Обращал внимание в наружности А.П. его лоб — широкий, белый и чистый, прекрасной формы: лишь в самое последнее время на нем легли между бровями, у переносья, две вертикальные, задумчивые складки. Уши у Чехова были большие, некрасивой формы, но другие такие умные, интеллигентные уши я видел еще лишь у одного человека — у Толстого.
Однажды летом, пользуясь добрым настроением Антона Павловича, я сделал с него несколько снимков ручным фотографическим аппаратом. Но, к несчастию, лучшие из них и чрезвычайно похожие вышли совсем бледными, благодаря слабому освещению кабинета. Про другие же, более удачные, сам А.П. сказал, посмотрев на них:
— Ну, знаете ли, это не я, а какой-то француз.
Помнится мне теперь очень живо пожатие его большой, сухой и горячей руки, — пожатие, всегда очень крепкое, мужественное, но в то же время сдержанное, точно скрывающее что-то.
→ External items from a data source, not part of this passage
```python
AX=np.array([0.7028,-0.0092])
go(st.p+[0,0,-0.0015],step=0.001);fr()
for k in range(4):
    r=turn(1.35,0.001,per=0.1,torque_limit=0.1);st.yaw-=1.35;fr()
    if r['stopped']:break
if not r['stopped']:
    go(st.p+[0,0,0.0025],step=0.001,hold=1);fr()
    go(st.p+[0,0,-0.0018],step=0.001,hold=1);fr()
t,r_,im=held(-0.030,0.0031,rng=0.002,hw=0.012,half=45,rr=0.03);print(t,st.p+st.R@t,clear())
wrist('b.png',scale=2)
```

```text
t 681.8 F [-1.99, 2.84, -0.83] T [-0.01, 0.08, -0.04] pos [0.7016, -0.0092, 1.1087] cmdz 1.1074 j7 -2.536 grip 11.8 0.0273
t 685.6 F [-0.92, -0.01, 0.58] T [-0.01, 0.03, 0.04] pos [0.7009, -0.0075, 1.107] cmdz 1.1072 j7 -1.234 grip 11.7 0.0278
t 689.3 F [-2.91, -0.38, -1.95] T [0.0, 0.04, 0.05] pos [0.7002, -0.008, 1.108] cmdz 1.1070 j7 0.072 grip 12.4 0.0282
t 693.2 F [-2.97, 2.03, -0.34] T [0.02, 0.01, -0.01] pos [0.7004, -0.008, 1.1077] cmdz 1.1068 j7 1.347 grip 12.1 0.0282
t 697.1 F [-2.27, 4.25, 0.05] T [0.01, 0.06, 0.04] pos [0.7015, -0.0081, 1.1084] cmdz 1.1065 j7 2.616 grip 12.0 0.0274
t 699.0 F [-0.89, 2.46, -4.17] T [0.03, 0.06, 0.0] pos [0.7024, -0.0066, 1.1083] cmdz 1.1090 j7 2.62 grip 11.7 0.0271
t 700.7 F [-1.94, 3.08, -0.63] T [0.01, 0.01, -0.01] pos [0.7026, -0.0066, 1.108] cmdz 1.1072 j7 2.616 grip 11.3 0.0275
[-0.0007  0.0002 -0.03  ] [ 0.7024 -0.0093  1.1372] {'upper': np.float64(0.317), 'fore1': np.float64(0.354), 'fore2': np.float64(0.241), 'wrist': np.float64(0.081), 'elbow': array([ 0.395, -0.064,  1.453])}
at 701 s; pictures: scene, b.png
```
Представляю также себе и его почерк: тонкий, без нажимов, ужасно мелкий, с первого взгляда — небрежный и некрасивый, но, если к нему приглядеться, очень ясный, нежный, изящный и характерный, как и все, что в нем было.
IV
Вставал А.П., по крайней мере летом, довольно рано. Никто даже из самых близких людей не видал его небрежно одетым; также не любил он разных домашних вольностей, вроде туфель, халатов и тужурок. В восемь-девять часов его уже можно было застать ходящим по кабинету или за письменным столом, как всегда, безукоризненно, изящно и скромно одетого.
По-видимому, самое лучшее время для работы приходилось у него от утра до обеда, хотя пишущим его, кажется, никому не удавалось заставать: в этом отношении он был необыкновенно скрытен и стыдлив. Зато нередко в хорошие теплые утра его можно было видеть на скамейке за домом, в самом укромном месте дачи, где вдоль белых стен стояли кадки с олеандрами и где им самим был посажен кипарис. Там сидел он иногда по часу и более, один, не двигаясь, сложив руки на коленях и глядя вперед, на море.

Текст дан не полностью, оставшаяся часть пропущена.